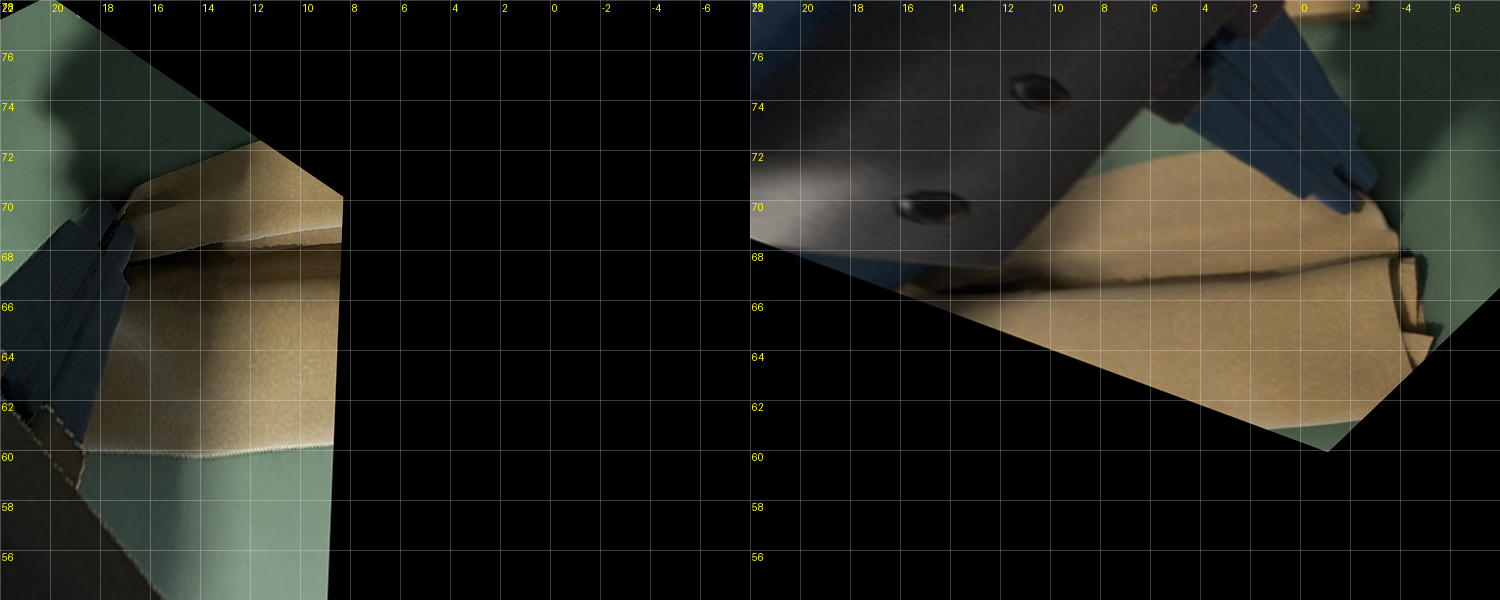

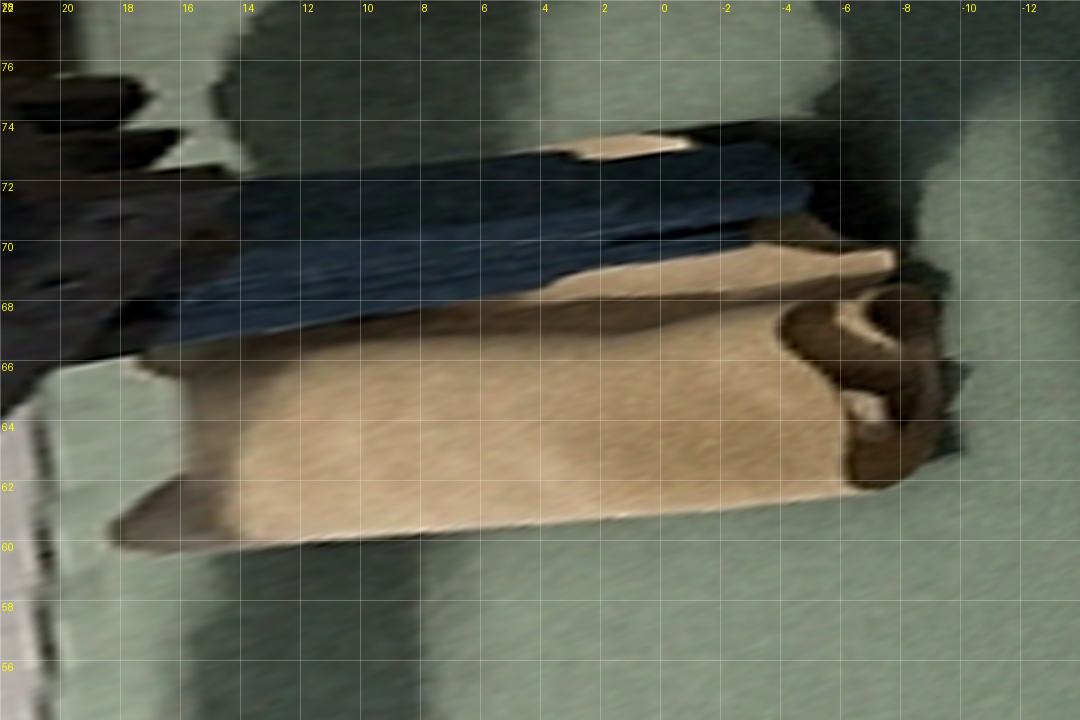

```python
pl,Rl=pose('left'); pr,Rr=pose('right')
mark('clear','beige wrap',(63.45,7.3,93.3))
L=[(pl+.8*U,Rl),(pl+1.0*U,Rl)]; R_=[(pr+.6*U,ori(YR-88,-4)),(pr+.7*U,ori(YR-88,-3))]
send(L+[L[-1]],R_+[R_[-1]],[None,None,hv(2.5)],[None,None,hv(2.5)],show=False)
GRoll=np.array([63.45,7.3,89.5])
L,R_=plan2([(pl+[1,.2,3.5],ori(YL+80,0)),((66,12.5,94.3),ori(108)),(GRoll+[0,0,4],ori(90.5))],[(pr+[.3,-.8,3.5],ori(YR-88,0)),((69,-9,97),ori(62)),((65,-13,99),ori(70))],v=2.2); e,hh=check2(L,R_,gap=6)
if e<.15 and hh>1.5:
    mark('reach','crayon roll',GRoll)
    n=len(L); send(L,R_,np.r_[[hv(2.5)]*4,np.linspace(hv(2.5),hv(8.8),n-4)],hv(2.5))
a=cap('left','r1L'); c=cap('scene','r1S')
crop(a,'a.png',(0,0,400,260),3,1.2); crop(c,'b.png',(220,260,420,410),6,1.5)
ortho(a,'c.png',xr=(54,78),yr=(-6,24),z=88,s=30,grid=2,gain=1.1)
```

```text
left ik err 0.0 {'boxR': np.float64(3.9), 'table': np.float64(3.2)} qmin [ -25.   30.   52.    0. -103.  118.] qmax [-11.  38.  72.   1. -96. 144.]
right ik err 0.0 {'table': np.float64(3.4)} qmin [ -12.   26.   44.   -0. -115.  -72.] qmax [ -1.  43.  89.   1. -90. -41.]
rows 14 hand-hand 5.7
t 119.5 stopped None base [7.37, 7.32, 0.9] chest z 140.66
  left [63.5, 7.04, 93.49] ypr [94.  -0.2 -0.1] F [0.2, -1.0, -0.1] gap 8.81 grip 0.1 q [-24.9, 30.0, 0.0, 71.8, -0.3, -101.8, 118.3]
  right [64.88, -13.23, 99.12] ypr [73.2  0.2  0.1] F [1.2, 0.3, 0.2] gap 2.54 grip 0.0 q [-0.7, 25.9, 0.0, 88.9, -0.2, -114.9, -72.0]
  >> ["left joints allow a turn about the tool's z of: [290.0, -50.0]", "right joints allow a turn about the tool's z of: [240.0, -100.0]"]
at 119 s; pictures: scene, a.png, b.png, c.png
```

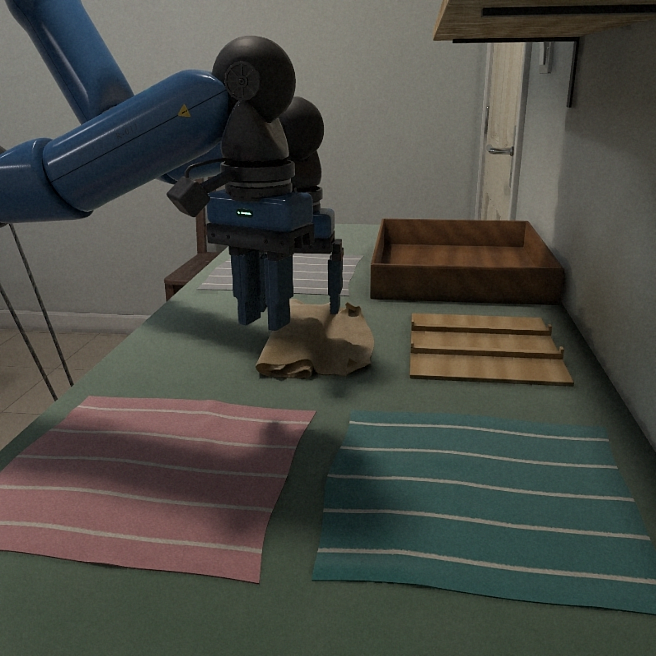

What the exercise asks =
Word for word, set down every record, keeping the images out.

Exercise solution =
```python
pl,Rl=pose('left'); pr,Rr=pose('right')
mark('clear','beige wrap',(63.45,7.3,93.3))
L=[(pl+.8*U,Rl),(pl+1.0*U,Rl)]; R_=[(pr+.6*U,ori(YR-88,-4)),(pr+.7*U,ori(YR-88,-3))]
send(L+[L[-1]],R_+[R_[-1]],[None,None,hv(2.5)],[None,None,hv(2.5)],show=False)
GRoll=np.array([63.45,7.3,89.5])
L,R_=plan2([(pl+[1,.2,3.5],ori(YL+80,0)),((66,12.5,94.3),ori(108)),(GRoll+[0,0,4],ori(90.5))],[(pr+[.3,-.8,3.5],ori(YR-88,0)),((69,-9,97),ori(62)),((65,-13,99),ori(70))],v=2.2); e,hh=check2(L,R_,gap=6)
if e<.15 and hh>1.5:
    mark('reach','crayon roll',GRoll)
    n=len(L); send(L,R_,np.r_[[hv(2.5)]*4,np.linspace(hv(2.5),hv(8.8),n-4)],hv(2.5))
a=cap('left','r1L'); c=cap('scene','r1S')
crop(a,'a.png',(0,0,400,260),3,1.2); crop(c,'b.png',(220,260,420,410),6,1.5)
ortho(a,'c.png',xr=(54,78),yr=(-6,24),z=88,s=30,grid=2,gain=1.1)
```

```text
left ik err 0.0 {'boxR': np.float64(3.9), 'table': np.float64(3.2)} qmin [ -25.   30.   52.    0. -103.  118.] qmax [-11.  38.  72.   1. -96. 144.]
right ik err 0.0 {'table': np.float64(3.4)} qmin [ -12.   26.   44.   -0. -115.  -72.] qmax [ -1.  43.  89.   1. -90. -41.]
rows 14 hand-hand 5.7
t 119.5 stopped None base [7.37, 7.32, 0.9] chest z 140.66
  left [63.5, 7.04, 93.49] ypr [94.  -0.2 -0.1] F [0.2, -1.0, -0.1] gap 8.81 grip 0.1 q [-24.9, 30.0, 0.0, 71.8, -0.3, -101.8, 118.3]
  right [64.88, -13.23, 99.12] ypr [73.2  0.2  0.1] F [1.2, 0.3, 0.2] gap 2.54 grip 0.0 q [-0.7, 25.9, 0.0, 88.9, -0.2, -114.9, -72.0]
  >> ["left joints allow a turn about the tool's z of: [290.0, -50.0]", "right joints allow a turn about the tool's z of: [240.0, -100.0]"]
at 119 s; pictures: scene, a.png, b.png, c.png
```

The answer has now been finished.